After an easy 30 hour overnight passage that had some drama on a fellow boat involving my medical expertise (more on that in another blog post), we pulled into Bahia Santa Maria. The view was a tiny fishing village and miles of sandy beaches. We relaxed on board and hosted Justin Edelman, the CUBAR photographer and videographer, for dinner. It was a lot of fun to hear about his adventures photographing sailing around the world, and he has kindly shared some photos with me to use on the blog.
The next morning we up anchored for a short cruise down the peninsula and into Magdalena Bay, where we stayed for two nights. Magdalena Bay (often called Mag Bay by Americans, but according to the professor we heard lecture that is not preferred by Mexicans) is a gigantic natural harbor at 25 miles N-S and 13 miles E-W with multiple good anchorages. We anchored in Man Of War Cove.
The bay is obviously full of fish. We had a constant accompaniment of pelicans bombing head first into the water and sea lions surfacing and breathing hard all around our boat. It was a deterrent to swimming in the 74 degree water for me, but so much fun to watch.
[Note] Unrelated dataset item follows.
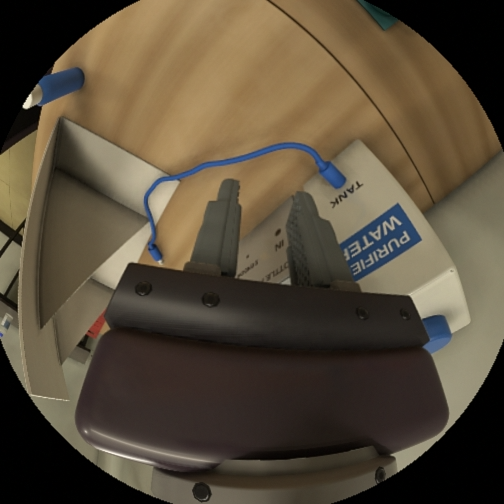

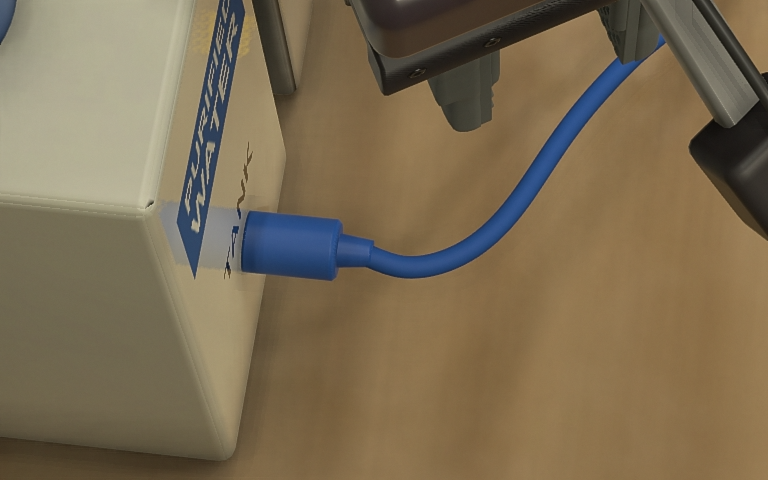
The pelicans are hilarious the way they look like they are about to kill themselves on the water. I can’t help thinking – it’s gotta hurt to slam your head into the water over and over again! But apparently they are made for that.
There is a tiny fishing village on the shore with about 160 people. The Miramar palapa restaurant served us wonderful fish cooked various ways and we relaxed all afternoon. I walked around the village taking pictures and bought a few things from the tiny tienda. I missed out on fresh tortillas but was able to get a few limes and some refried beans. There is no road access to Magdalena Bay – all supplies are carried in by ferry from San Carlos, a larger town across the bay. The village is fortunate now to have a desalination plant for their water supply which opened in 2018, so it no longer has to be ferried in.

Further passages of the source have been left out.